For the second system, I created a database of all the celestial functions for the 2020s. Sunrises, sunsets, moon phases, zodiac alignments, Chinese New Year! Then I took that massive temporal dataset and built a tarot card reader to allow me each day to see where I was in time, and next, journal, reflect, and log how I was feeling.

Each day I get an email from CareTable with where I am in time, and a Twitter bot account that shares today's place in time for me!

I recently linked the two systems together to bring the people into my life into my spiritual practices in time and have found a remarkable sense of calm in my world.

Building OurBalance

My stack is pretty simple. Everything starts in Miro, so I can visually map it. Then I move it to AirTable to make it functionally designed. Finally, I use an AirTable front-end called Pory.io to make my systems accessible!

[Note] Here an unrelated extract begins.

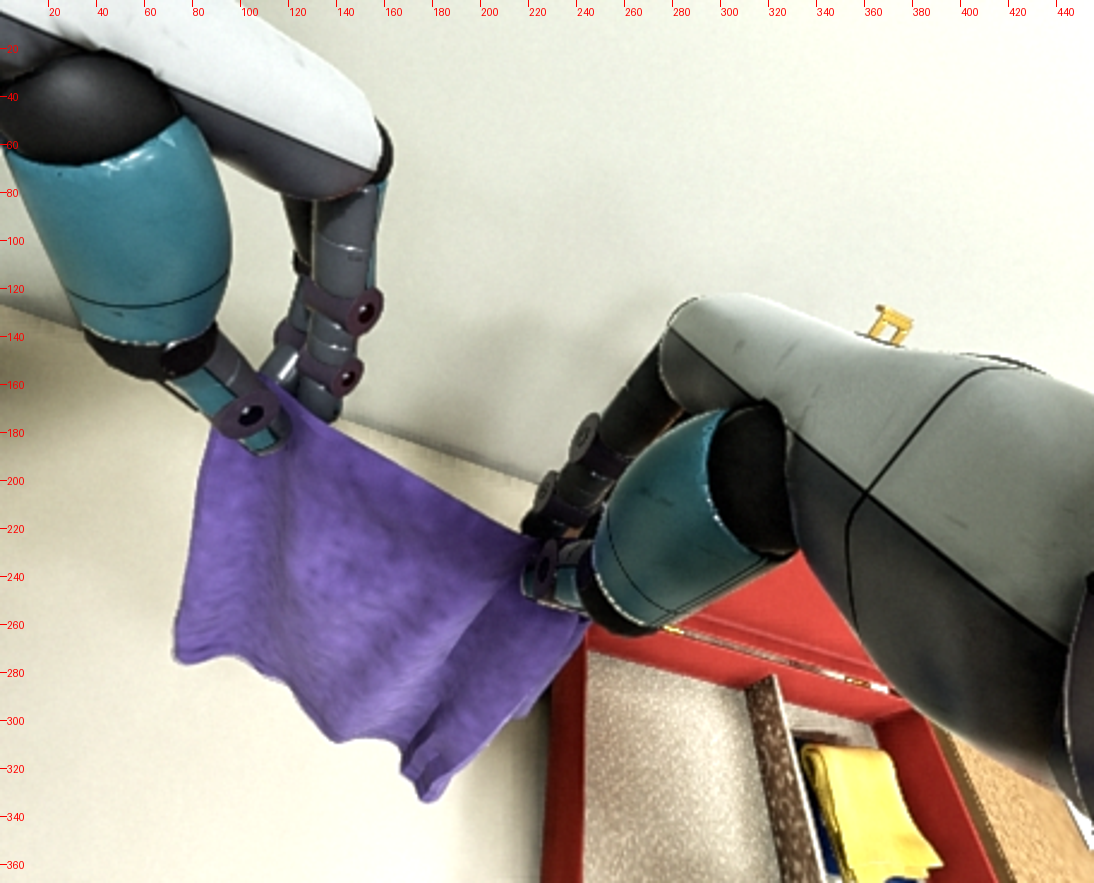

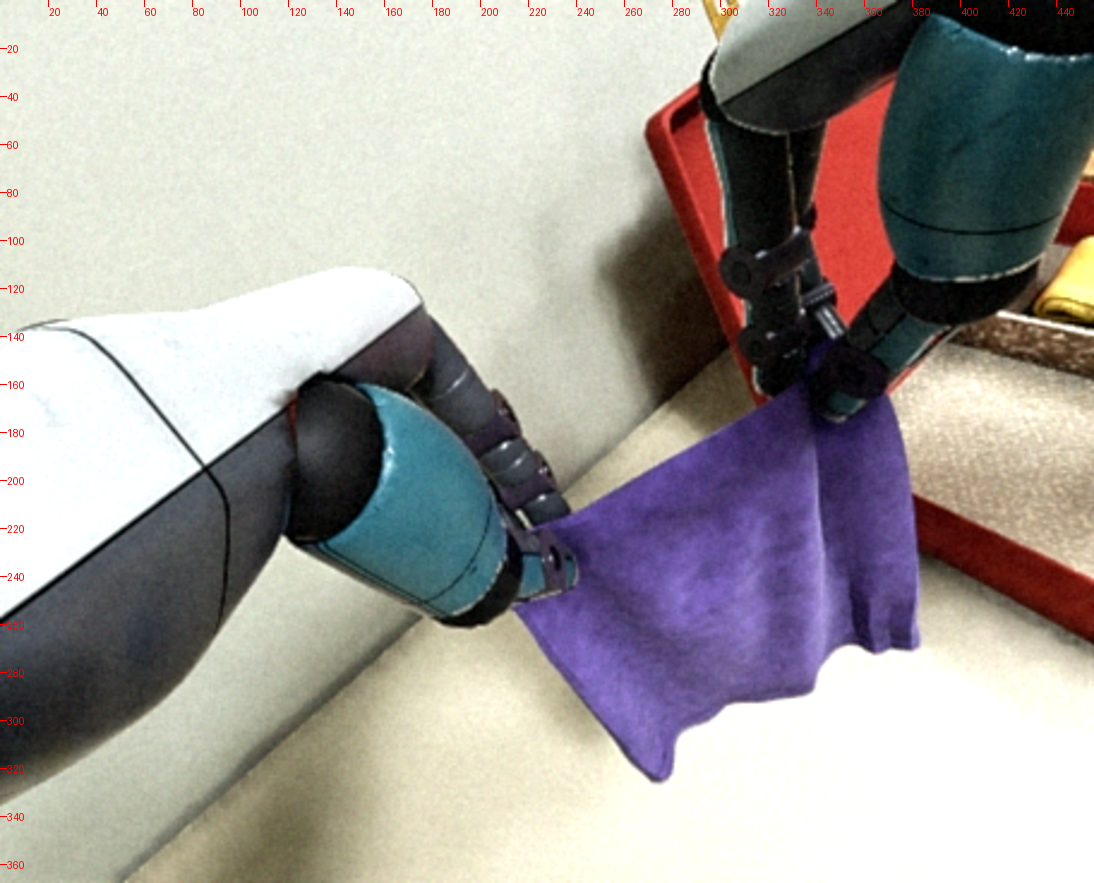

I try to never use any more automation or add-ons than required to do the smallest amount! People may not realize it, but no-code can become expensive and complex rather quickly.

Connectedness at scale

Today, there are a million apps, services, and options to log your life, try to manage your time, become more productive, or just hustle. Yet, they all are other people's versions of the life you should live.

We have an epidemic of people who are living lives designed by other people. I wanted to design my own life (DareTable) and death (CareTable).

The first step to working with your hyper-connected life is understanding your time and creating balance. Lots of apps will let you measure your time, but none will tell you if you’re balanced.  To measure and balance and balance your time you need to decide that some things are fundamental. Rest, Work, Play, and Movement.  Once those are balanced, you have the platform to start to make better choices.

To get started download and try “OurBalance”. The app will passively, anonymously, and instantly allow you to see your time and focus on keeping it balanced without overachieving in any one area.

You can’t save time, you can only spend it better!

Thanks for sharing your story with us, Chris!